Danke, PR!NT Communications Consultants
Kennt Ihr diese Momente? In denen man so viel sagen könnte? Und doch nicht weiß, was? Genau so einen erlebe ich gerade. Denn soeben ist meine Zeit bei PR!NT Communications Consultants – oder wie wir sagen: in der PR!NT – zu Ende gegangen. Fünfeinhalb Jahre nonstop (und ein halbes Jahr Praktikum einige Jahre zuvor). Puh.
Mir schießen so viele Bilder in den Kopf: Vom Aufzug eines Berliner Kaufhauses, gefüllt mit 16 Hostessen - und mir. Von abgefrohrenen Zehen beim zweistündigen Dreh einer 30-Sekunden-Sequenz für ein TV-Wissensmagazin. Von Berkant. Von Kühltaschen im Dezember. Von Wörtern in Taschenrechnerdisplays. Von lecker Essen mit Mondragon. Von absurden Meldungen und Akkord-Überzeugungsarbeit. Von Hasenfarmen und Blasenspaß. Von Nichten von Metzgern. Von 11Freunde. Von Klebestiften. Von Übernachtungen in ehemaligen Bordellen. Von radegebrochenem Bayerisch. Von heißen Steinöfen. Von Impulsen. Vom Bookletieren nachts um 4.30 Uhr. Von “Und jetzt kommt der Knaller!”. Von einem 10 Jahre älteren Fotografen, der mich für gleich alt hielt. Von FC Bayern gegen TSG 1899 Hoffenheim. Von Extrameilen. Davon, dass auch ein Gespräch ein Gottesdienst sein kann. Von Misswahlen in Microblogging-Diensten. Von US5-Fans in Social Networks. Von Cradle-2-Cradle. Von Ministerpräsidenten und Sportverschlüssen. Von 16 Marathons in 16 Monaten in 16 Bundesländern. Von schlechten Verlierern auf Award-Verleihungen. Vom Schorlemeister. Von Linz. Von Silikon. Von einer Woche im Aachen-Trikot. Von (TM). Vom Elektrostüberl. Und während alledem: Von vielen ganz fantastischen, inspirierenden und "kennenswerten" Menschen.

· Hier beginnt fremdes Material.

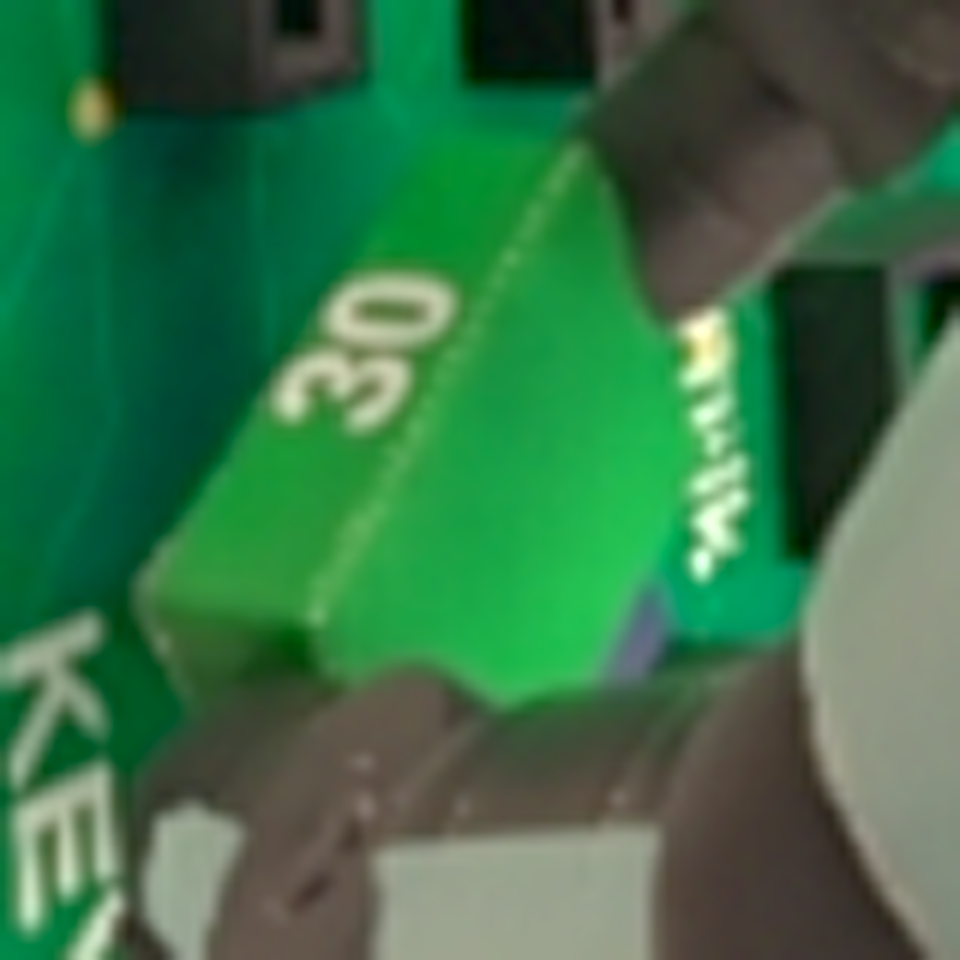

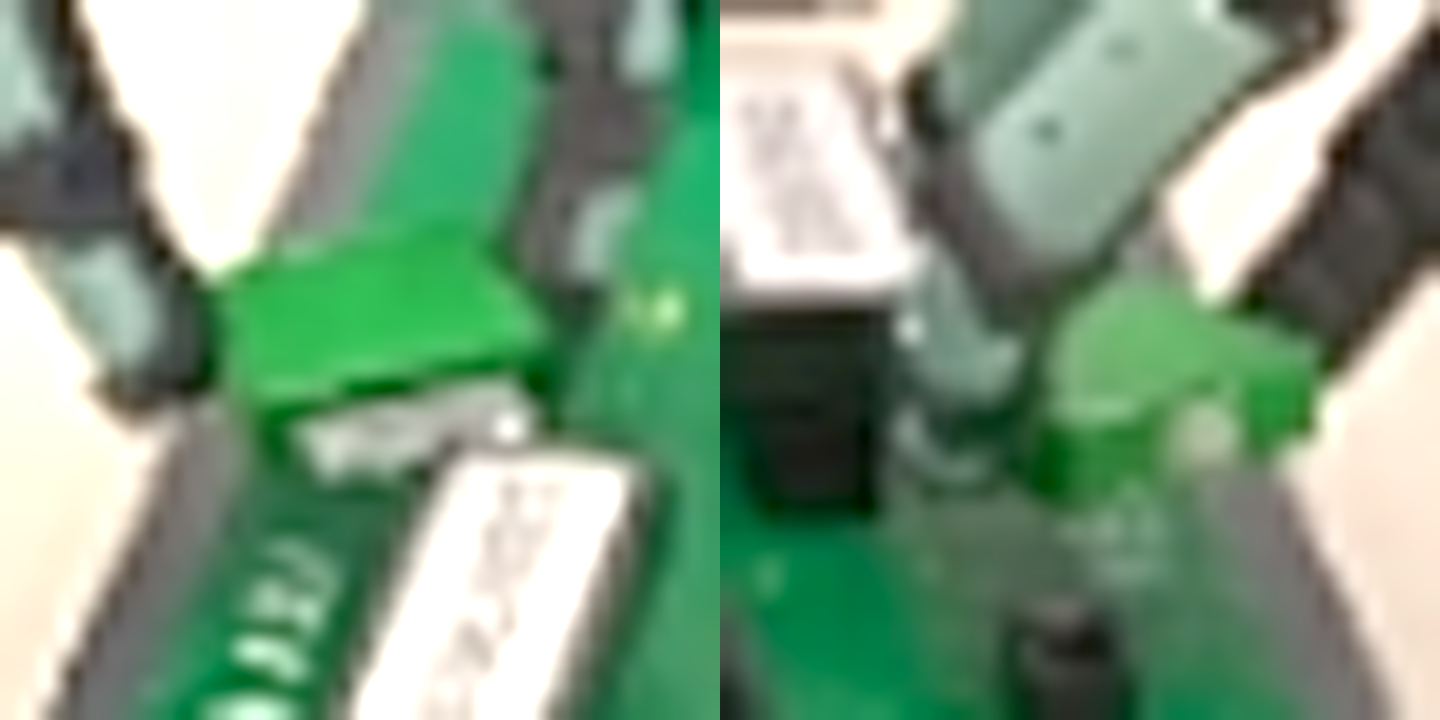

Ich bin sehr dankbar für das, was ich die letzten Jahre in der PR!NT erleben und lernen konnte. Und ich danke allen Kollegen, Vorgesetzten, Kunden, Journalisten und Partnern – dafür, dass Ihr mit mir zusammengearbeitet und mich ausgehalten habt.
Ich hoffe, dass wir uns weiterhin im Auge behalten.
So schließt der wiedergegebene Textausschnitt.